Valeriy Avdysh

Personal information
- Full name: Valeriy Zedovych Avdysh
- Date of birth: 11 November 1950 (age 74)
- Place of birth: Zhytomyr, Soviet Union
- Position(s): Defender

Senior career*
- Years: Team / Apps / (Gls)
- 1970: FC Avtomobilist Zhytomyr
- 1970: FC Horyn Rivne
- 1971: FC Vulkan Petropavlovsk-Kamchatsky /  / (1)
- 1975: FC Avtomobilist Zhytomyr
- 1976–1977: FC Spartak Ivano-Frankivsk / 75 / (1)
- 1978–1980: SC Tavriya Simferopol / 65 / (0)
- 1981–1982: FC Prykarpattia Ivano-Frankivsk / 78 / (2)

= Valeriy Avdysh =

Ukrainian footballer and referee

Valeriy Avdysh (11 November 1950) is an Assyrian Ukrainian football referee and former footballer who played for SC Tavriya Simferopol.
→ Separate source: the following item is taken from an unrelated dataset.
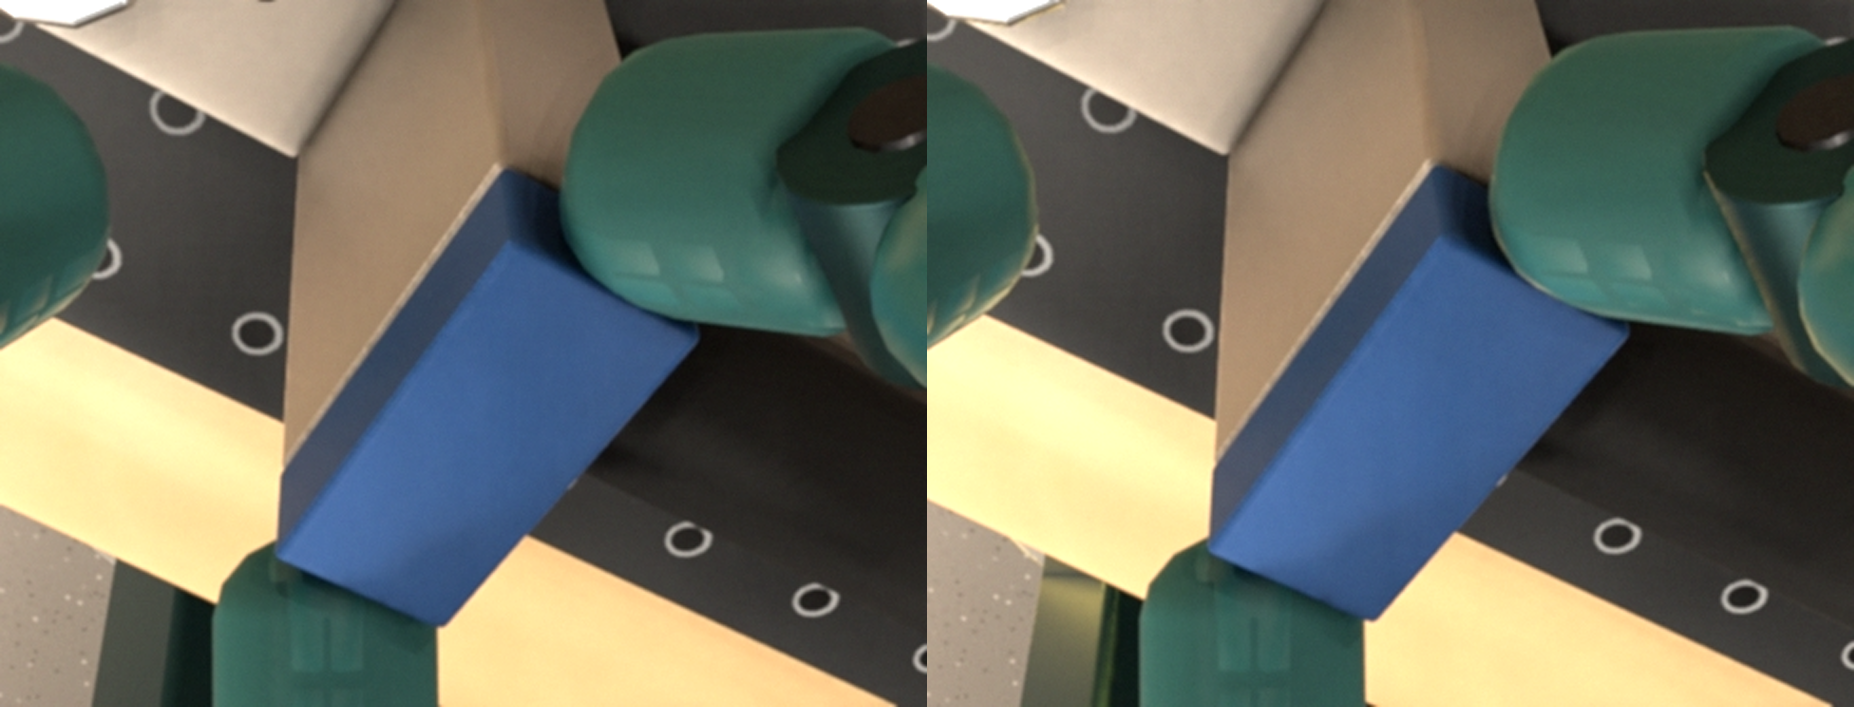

After retiring as a player, Avdysh became a football referee.

Avdysh was a linesman at the exhibition game between Russia and Poland that took place on 2 June 1996 in Moscow, Russia.

Valeriy Avdysh is a younger brother of the late Ukrainian football manager Zaya Avdysh.